Associated Press
October 22, 2001

Timor Rebel's Trial Delayed; Accused Of Killing UN Soldier

JAKARTA (AP)--The trial of a pro-Indonesian militiaman accused of killing a
New Zealand peacekeeper in East Timor was adjourned on Monday because the
defendant was too sick to attend.

Judge I Ningah Suriada said the defendant, Yacobus Bere, was receiving
treatment for a prostate complaint at a prison hospital.

The trial, which opened Monday in the Central Jakarta District Court, will
resume at an unspecified date, said Suriada.

Bere, 38, is accused of murdering Pvt. Leonard William Manning on July 24
last year in an attack by a militia patrol close to the border with
Indonesian-held West Timor. The soldier's body was mutilated.
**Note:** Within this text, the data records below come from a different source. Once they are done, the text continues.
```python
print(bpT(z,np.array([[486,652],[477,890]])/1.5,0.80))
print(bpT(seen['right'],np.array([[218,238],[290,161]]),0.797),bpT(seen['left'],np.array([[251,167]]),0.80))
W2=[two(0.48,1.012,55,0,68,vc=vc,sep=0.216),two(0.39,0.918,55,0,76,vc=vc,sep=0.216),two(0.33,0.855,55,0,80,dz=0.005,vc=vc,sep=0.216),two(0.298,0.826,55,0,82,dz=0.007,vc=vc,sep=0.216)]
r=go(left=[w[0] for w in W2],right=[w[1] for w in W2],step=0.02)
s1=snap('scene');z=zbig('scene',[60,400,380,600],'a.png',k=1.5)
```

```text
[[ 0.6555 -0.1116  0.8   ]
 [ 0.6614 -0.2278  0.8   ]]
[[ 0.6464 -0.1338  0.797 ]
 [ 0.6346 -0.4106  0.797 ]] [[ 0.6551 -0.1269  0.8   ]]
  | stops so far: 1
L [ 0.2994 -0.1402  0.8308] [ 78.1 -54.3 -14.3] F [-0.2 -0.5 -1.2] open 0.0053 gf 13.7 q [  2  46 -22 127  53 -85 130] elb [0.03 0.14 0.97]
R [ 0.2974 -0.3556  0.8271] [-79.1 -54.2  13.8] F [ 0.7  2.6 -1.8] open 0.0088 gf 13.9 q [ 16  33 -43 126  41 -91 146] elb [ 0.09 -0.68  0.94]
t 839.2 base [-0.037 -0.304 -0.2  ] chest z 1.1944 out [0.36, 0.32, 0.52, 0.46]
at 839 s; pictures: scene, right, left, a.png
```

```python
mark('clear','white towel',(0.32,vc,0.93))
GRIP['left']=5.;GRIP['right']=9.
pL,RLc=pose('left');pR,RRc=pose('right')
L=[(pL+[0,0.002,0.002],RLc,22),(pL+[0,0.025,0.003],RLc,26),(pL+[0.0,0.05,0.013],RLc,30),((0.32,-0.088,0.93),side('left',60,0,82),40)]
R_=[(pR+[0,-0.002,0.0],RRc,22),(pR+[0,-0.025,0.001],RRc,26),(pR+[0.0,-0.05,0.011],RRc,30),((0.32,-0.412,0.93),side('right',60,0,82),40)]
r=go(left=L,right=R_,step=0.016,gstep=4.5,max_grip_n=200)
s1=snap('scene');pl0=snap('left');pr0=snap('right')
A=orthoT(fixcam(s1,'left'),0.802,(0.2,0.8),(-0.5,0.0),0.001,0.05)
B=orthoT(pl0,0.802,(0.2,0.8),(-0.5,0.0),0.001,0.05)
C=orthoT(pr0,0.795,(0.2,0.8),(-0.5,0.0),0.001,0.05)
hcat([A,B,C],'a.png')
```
Manning was serving with a U.N. force dispatched to East Timor to restore
order after pro-Indonesian militiamen ravaged the territory when it voted for
independence from Indonesian rule in September 1999.

The militiaman, along with about 100,000 refugees, fled to neighboring West
Timor when peacekeepers arrived.

Bere has allegedly confessed to Manning's murder. If convicted, he faces a
maximum punishment of 20 years in jail.

Earlier this year, six militiaman were convicted in the murders of three U.N.
workers in West Timor for between 10 and 20 months by a Jakarta court. The
verdict's apparent leniency outraged the world body.